We have followed two largely independent lines of thought, one philosophical and one mathematical. The overall proposal of diagrammatic immanence is meant to chart their possible long-term convergence. Immanent metaphysics has been characterised as intrinsically relational (Spinoza), semiotic (Peirce) and differential (Deleuze). Because diagrams – understood in a sufficiently broad sense – investigate relations by way of expressing relations and experimenting semiotically with differences, diagrams suggest themselves as a very general philosophical method conforming to the requirements of immanence. In elaborating the basic concepts of category theory we have uncovered a highly developed and extremely general field of mathematics that both uses its own type of diagrams as a formal notation and is also particularly adept at tracking how diagrams in general work. The schema of diagrammatic signification expressed in terms of the triad selection-experimentation-evaluation has served as a common locus, an overlap, of the philosophical and mathematical territories explored. As a schema expressible both in terms of Peirce's triadic theory of signs and as a category theoretical construction based in presheaves, it strongly suggests that further coordination along similar lines is possible. No doubt the formal constructions of adjunctions and topoi will be useful in testing this hypothesis. In any case, the pragmatic criterion remains crucial. As an entwined philosophical and mathematical approach to thinking in diagrams, what can diagrammatic immanence potentially do?

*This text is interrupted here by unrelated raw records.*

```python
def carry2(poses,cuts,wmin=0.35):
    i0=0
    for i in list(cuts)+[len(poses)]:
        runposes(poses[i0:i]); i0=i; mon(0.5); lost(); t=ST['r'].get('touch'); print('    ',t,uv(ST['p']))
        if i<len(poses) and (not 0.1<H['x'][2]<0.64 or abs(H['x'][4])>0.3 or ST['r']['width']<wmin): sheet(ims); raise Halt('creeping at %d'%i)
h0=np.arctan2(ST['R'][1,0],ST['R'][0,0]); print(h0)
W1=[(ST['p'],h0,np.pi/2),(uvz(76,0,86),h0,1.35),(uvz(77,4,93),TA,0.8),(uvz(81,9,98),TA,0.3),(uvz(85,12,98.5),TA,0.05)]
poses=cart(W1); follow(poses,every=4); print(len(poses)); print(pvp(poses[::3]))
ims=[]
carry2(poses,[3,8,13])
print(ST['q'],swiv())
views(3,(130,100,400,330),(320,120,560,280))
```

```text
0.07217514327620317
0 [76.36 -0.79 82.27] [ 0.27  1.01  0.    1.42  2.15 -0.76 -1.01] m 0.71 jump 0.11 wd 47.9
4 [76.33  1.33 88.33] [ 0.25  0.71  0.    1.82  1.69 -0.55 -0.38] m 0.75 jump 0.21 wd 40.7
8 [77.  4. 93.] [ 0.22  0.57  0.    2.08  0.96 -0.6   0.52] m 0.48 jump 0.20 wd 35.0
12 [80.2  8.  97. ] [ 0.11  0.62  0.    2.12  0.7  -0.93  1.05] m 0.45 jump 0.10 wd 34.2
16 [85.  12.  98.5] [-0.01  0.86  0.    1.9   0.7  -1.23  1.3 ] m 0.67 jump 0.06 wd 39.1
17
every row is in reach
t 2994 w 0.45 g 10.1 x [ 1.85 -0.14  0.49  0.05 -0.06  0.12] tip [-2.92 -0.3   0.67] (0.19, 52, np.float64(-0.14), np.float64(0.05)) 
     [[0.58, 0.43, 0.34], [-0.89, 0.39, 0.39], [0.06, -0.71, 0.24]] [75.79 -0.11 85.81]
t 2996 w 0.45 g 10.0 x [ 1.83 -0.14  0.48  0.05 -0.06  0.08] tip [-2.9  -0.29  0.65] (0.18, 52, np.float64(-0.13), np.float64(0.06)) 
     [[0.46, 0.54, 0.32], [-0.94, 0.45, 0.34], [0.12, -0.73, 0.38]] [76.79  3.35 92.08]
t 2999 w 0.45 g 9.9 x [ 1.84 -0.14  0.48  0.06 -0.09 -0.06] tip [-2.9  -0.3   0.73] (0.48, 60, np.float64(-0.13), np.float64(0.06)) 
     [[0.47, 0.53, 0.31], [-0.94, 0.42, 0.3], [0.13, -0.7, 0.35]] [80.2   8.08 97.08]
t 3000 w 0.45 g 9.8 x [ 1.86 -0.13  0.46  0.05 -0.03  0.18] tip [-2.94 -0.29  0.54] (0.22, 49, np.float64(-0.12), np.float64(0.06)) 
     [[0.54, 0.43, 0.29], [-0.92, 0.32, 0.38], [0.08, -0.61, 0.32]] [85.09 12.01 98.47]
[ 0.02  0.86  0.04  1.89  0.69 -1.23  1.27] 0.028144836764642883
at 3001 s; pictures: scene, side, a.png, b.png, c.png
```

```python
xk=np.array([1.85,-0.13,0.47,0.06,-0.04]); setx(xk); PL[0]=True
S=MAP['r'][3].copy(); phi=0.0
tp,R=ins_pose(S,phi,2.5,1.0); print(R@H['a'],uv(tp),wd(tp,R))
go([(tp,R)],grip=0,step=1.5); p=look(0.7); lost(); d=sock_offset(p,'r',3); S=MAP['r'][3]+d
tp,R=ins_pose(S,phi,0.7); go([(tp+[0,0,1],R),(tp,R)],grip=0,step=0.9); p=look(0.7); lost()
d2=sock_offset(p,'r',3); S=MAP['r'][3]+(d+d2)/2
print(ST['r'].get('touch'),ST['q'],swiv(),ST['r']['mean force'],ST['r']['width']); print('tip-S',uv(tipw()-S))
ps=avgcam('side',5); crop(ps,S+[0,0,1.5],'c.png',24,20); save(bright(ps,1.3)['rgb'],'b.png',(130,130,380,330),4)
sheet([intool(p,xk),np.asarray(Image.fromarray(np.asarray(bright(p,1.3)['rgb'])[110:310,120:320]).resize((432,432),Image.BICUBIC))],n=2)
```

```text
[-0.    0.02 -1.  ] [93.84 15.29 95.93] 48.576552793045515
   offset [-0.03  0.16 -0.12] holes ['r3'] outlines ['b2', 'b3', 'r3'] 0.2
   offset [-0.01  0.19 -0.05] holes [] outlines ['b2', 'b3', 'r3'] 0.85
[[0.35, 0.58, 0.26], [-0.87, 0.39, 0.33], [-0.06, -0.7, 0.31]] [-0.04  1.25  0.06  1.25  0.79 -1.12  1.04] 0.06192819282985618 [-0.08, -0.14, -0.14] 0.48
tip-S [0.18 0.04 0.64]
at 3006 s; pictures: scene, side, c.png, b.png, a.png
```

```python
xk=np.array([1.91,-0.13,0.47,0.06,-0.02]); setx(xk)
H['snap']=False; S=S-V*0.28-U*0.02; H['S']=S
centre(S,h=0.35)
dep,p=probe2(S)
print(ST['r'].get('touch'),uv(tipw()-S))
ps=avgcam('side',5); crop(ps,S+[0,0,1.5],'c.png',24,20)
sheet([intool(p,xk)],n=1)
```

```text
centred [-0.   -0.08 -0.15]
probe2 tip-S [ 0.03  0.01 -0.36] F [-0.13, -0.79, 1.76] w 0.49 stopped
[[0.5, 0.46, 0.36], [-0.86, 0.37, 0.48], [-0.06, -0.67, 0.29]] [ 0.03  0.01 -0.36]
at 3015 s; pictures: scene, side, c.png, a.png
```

First of all, by shifting philosophical terrain both substantively and methodologically from language and textuality to diagrammatic relations and practices, an opening is made for enabling new constructive relations within philosophy itself and between philosophy and a variety of other fields. Obviously, the present proposal sets up multiple ways for metaphysics, formal logic and contemporary mathematics to communicate. In this respect, the present proposal may be broadly aligned with recent work by Badiou, Williamson, Zalamea and others, opening such work to productive dialogue with the Spinozist, Peircean and Deleuzian traditions in particular. But category theory is of course not just a tool for philosophers. It applies in its own distinctive manner to virtually any system of relations.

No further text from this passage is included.